Wien (OTS) - Das Neue Gesicht der Wissenschaft in Österreich hat
einen Namen. Der Gewinner des internationalen Wettbewerbs für
Wissenschaftskommunikation, Famelab Austria 2008, ist der 32-jährige
Innsbrucker DI Bernhard Weingartner, Forschungsassistent am Institut
für theoretische Physik, Technische Universität Wien. Mit seinem
bilderreichen und spannenden Vortrag über chaotisches und reguläres
Verhalten in komplexen Systemen konnte er Jury und Publikum
gleichermaßen begeistern. Er wird Österreich demnächst beim Science
Festival in Cheltenham vertreten.
Gleich zwei Preise, der Ö1 Audiopreis und der 2. Preis der Jury,
gehen an Dr. Jolanta Siller-Matula, Stammzellenforscherin an der
Univ. Klinik für Klinische Pharmakologie, Medizinische Universität
Wien.
Sie faszinierte mit einer gelungenen Performance über
Unsterblichkeitsenzyme.
Gewinner des Publikumspreises und Preisträger des 3. Jurypreises ist
der 29-jährige Dr. Georg Steinhauser, Forschungsassistent am
Atominstitut, Technische Universität Wien.
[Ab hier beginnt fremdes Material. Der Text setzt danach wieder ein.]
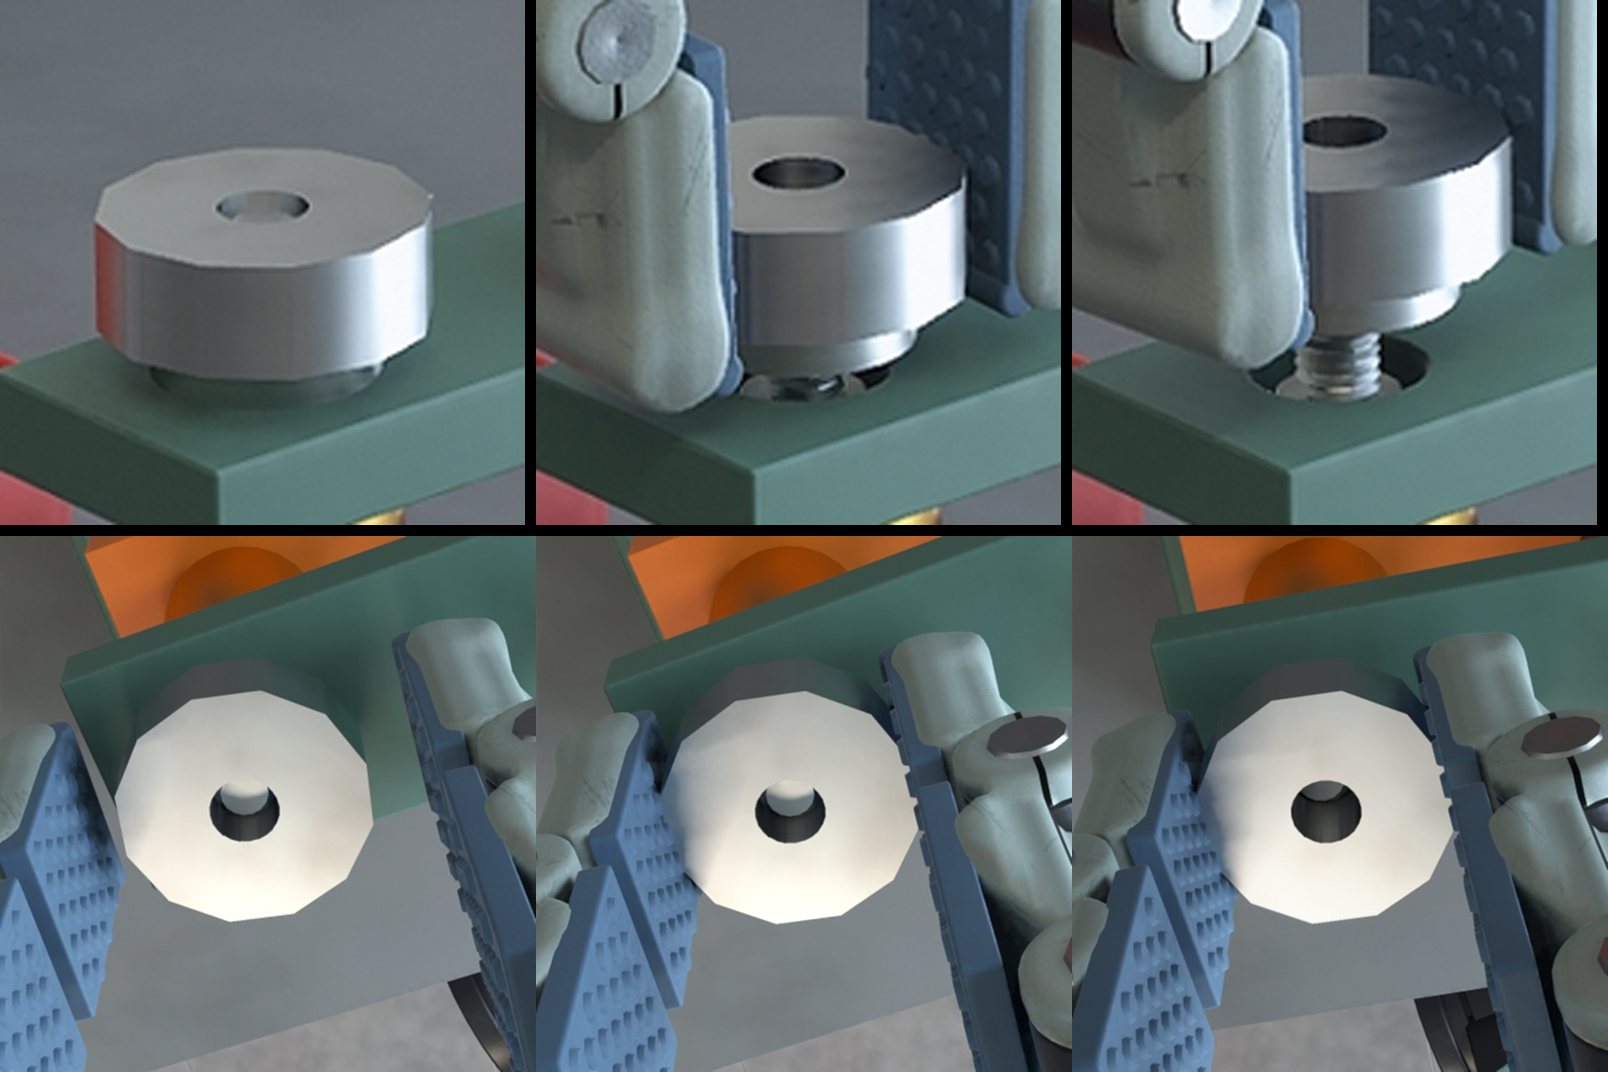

Er sprach über Anwendungen der Hochpräzisionsspurenanalytik anhand
des Fundes von Bimsstein in ägyptischen Gräbern.
Es war bis zum Schluß spannend für alle. Publikum, Jury und
KandidatInnen erlebten hautnah wie einfach und schön komplexe
Wissenschaftsinhalte zu kommunizieren sind.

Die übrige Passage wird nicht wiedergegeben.